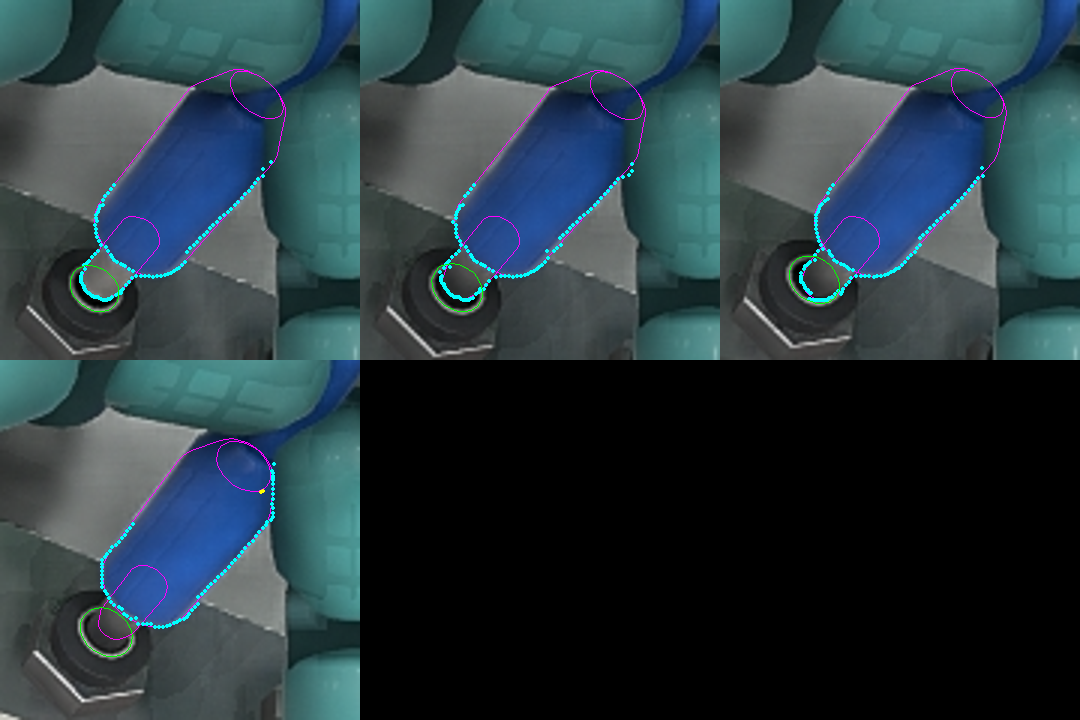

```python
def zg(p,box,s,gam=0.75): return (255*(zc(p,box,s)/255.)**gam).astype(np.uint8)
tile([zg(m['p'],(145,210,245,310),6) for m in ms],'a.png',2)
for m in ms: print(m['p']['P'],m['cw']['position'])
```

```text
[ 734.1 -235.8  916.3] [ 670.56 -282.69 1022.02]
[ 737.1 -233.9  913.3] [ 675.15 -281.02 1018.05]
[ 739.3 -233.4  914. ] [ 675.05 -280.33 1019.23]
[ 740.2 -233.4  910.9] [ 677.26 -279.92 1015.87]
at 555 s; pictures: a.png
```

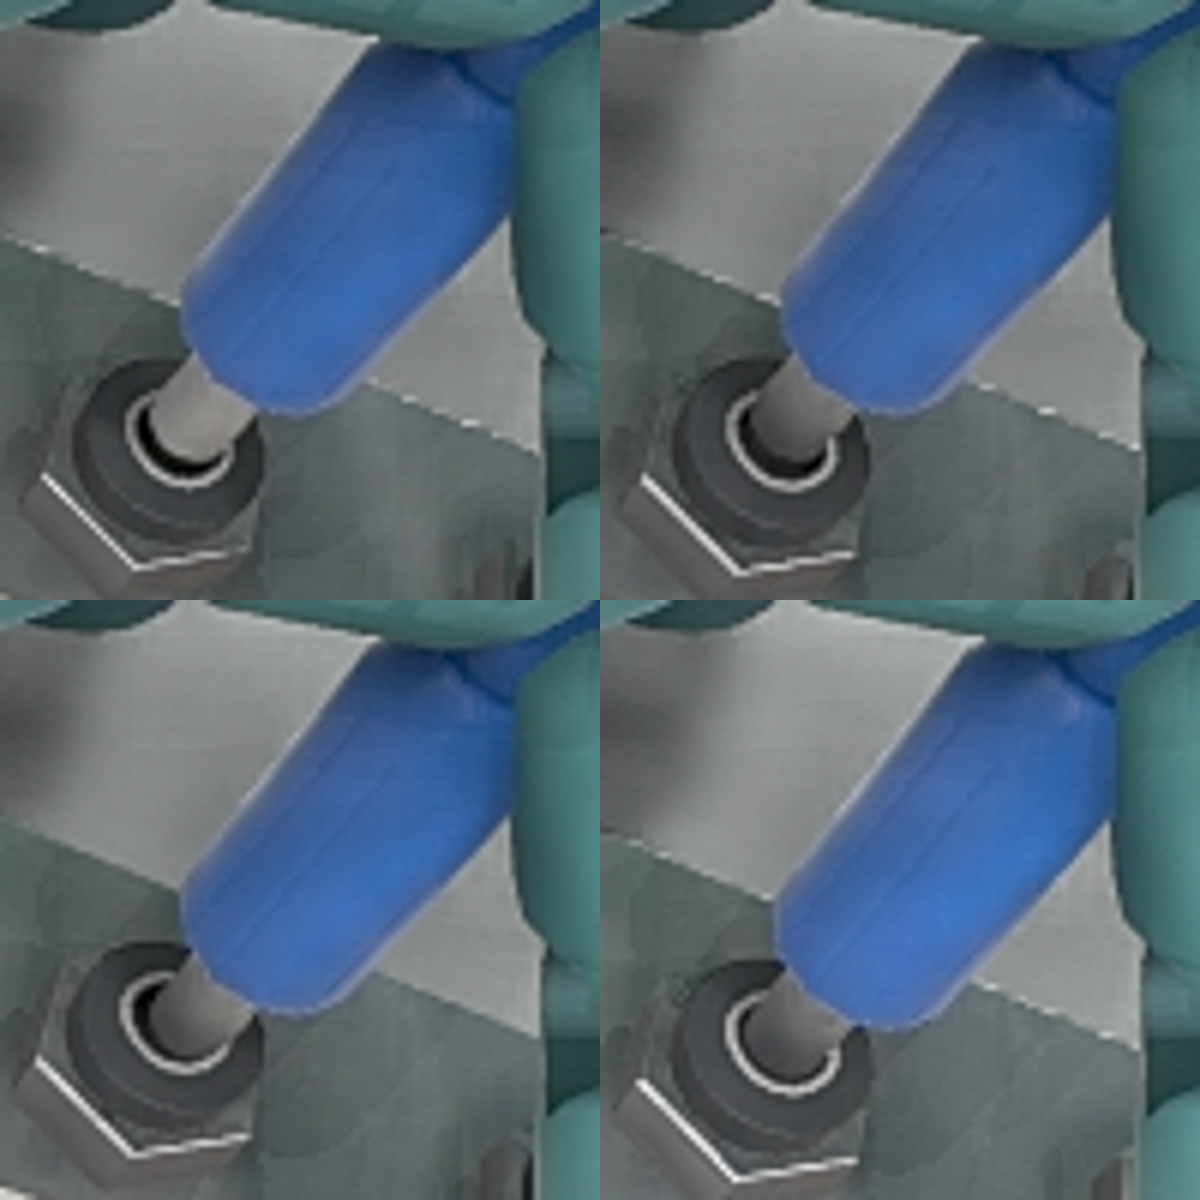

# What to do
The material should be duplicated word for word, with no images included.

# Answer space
```python
def zg(p,box,s,gam=0.75): return (255*(zc(p,box,s)/255.)**gam).astype(np.uint8)
tile([zg(m['p'],(145,210,245,310),6) for m in ms],'a.png',2)
for m in ms: print(m['p']['P'],m['cw']['position'])
```

```text
[ 734.1 -235.8  916.3] [ 670.56 -282.69 1022.02]
[ 737.1 -233.9  913.3] [ 675.15 -281.02 1018.05]
[ 739.3 -233.4  914. ] [ 675.05 -280.33 1019.23]
[ 740.2 -233.4  910.9] [ 677.26 -279.92 1015.87]
at 555 s; pictures: a.png
```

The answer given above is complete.